All I desired to do was to keep this pagan Huron from tampering with my warriors' nerves. And it required but little of the supernatural to accomplish this.

No Indian, however brave and faithful and wise in battle, however cunning and tireless and unerring on forest trail or on uncharted waters, could remain entirely undisturbed by any menace of invisible evil. For they were an impulsive race, ever curbing their impulses and blindly seeking for reason. But what appealed to their emotions and their imagination still affected them most profoundly, and hampered the slow, gradual, but steady development of a noble race emerging by its own efforts from absolute and utter ignorance.

I said quietly: "After all, the Master of Life stands sentry while the guiltless sleep!"

"Amen," said the Mole, lifting his calm eyes to the roof of leaves above.

An owl began to hoot—one of those great, fierce cat-owls of the North.
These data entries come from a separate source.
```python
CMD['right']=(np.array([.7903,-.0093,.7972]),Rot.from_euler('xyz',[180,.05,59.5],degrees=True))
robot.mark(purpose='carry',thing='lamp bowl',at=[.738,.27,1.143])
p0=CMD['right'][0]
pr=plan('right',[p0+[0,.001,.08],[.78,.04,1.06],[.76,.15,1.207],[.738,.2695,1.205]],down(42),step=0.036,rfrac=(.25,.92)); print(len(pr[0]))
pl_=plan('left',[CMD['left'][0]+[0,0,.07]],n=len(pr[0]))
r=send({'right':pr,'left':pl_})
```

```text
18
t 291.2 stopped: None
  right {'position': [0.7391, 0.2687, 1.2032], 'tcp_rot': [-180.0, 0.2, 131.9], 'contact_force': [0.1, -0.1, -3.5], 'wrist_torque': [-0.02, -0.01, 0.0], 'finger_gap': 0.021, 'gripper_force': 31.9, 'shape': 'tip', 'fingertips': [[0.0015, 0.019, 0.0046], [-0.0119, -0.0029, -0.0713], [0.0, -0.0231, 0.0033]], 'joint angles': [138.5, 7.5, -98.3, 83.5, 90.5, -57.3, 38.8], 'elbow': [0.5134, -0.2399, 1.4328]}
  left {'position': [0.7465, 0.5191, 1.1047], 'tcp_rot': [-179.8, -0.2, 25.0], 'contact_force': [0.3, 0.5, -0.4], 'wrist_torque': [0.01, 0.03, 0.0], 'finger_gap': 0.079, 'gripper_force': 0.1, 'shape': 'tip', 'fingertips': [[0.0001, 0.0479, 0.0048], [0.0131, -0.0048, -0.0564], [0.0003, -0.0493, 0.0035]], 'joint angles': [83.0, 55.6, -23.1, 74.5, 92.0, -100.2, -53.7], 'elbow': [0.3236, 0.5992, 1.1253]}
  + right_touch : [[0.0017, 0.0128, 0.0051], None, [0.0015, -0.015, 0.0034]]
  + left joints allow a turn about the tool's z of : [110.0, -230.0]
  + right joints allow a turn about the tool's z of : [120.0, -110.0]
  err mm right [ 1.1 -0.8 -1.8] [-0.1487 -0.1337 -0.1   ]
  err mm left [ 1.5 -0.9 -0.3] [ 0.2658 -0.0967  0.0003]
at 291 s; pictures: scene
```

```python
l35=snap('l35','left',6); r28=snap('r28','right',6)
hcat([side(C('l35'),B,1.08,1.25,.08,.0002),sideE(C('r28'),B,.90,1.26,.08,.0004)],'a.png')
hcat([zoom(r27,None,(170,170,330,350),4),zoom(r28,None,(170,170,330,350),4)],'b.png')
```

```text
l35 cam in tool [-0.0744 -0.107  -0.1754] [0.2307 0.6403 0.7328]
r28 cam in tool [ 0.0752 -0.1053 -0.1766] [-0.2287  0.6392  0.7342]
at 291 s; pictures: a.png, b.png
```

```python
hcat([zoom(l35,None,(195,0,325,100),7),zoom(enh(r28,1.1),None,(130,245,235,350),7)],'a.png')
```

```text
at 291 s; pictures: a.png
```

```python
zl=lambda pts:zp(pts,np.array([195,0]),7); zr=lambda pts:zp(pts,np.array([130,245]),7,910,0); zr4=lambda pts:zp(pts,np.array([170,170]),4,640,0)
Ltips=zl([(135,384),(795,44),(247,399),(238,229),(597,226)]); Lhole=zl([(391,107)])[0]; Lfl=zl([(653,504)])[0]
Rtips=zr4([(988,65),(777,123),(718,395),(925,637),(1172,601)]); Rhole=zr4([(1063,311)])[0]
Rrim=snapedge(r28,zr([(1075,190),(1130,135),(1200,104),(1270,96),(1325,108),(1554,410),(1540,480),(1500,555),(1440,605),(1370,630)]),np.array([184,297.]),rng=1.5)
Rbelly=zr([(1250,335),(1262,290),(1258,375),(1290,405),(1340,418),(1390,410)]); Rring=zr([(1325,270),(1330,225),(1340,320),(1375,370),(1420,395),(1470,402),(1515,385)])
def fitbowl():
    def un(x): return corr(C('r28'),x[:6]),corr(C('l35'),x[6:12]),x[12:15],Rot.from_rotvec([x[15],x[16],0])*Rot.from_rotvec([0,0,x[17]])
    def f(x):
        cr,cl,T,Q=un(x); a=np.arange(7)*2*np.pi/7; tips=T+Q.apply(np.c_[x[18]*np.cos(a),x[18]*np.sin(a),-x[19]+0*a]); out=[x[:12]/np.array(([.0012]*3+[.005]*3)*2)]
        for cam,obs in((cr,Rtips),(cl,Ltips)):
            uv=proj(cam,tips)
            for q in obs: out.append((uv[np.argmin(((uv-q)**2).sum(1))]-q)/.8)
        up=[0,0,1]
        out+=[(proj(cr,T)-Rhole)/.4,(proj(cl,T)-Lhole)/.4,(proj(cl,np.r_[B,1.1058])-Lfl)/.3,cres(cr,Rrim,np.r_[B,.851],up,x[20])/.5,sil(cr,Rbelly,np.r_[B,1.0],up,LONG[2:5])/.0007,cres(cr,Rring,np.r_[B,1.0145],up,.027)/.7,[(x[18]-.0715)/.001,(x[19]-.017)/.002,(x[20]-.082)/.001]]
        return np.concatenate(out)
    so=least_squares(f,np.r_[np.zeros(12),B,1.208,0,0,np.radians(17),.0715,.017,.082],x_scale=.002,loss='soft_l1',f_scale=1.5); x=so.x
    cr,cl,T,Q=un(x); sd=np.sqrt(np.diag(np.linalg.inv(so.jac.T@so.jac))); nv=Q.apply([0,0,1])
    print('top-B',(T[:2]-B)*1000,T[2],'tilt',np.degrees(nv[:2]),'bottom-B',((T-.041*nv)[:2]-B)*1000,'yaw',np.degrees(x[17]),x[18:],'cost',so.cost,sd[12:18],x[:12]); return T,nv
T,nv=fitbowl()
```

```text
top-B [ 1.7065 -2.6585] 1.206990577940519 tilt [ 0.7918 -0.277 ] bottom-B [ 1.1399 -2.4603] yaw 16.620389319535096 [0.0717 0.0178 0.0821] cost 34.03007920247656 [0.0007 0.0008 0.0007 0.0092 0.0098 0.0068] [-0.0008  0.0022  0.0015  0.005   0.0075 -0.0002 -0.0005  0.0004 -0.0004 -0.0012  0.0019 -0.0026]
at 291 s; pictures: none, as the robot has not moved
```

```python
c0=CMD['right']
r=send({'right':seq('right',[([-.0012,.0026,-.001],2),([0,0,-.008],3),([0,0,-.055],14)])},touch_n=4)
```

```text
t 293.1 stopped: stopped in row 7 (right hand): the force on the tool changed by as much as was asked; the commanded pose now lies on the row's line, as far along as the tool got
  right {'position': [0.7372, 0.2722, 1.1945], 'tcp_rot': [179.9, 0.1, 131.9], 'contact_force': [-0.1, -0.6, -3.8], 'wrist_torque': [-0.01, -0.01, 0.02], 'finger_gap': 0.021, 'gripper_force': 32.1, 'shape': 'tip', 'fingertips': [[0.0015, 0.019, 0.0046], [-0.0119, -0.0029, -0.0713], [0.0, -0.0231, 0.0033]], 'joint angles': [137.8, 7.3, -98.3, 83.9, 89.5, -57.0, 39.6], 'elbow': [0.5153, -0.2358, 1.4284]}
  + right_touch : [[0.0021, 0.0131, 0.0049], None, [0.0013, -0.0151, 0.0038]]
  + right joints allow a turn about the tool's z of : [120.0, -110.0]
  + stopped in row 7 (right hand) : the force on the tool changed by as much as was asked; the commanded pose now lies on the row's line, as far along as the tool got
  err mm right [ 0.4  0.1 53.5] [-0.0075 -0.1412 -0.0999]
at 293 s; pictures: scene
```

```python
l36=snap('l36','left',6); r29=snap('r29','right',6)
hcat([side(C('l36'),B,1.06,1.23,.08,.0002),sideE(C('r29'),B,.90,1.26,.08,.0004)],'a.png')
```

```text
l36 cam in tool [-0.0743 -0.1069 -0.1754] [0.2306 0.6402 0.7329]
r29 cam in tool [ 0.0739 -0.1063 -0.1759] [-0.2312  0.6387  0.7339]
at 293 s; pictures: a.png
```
Every Indian listened.

The Sagamore said pleasantly to the Wyandotte:

"It is as though he were calling the lynxes together—as Amochol the Accursed summons his Cat-People to the sacrifice."

"I know nothing of Amochol and his sacrifices," said the Wyandotte carelessly.

"Yet you Wyandottes border the Western Gate."

The Huron shrugged.

"Hear the Eared One squall," said Grey-Feather, as the great owl yelled through the darkening forest.

"One would think to hear an Erie speaking," said the Sagamore, looking steadily at the Black-Snake. But the latter seemed totally unaware of what amounted now to a persistent baiting.

"They say," continued the Sagamore, "that the Erie priesthood learned from the Nez Perces a strange and barbarous fashion."

"What fashion?" asked Grey-Feather, so innocently that I could not determine whether he was playing into the Sagamore's hands.

"The fashion of wearing the hair in a short, stiff ridge," said the Mohican. "Has the Black-Snake ever seen it worn that way?"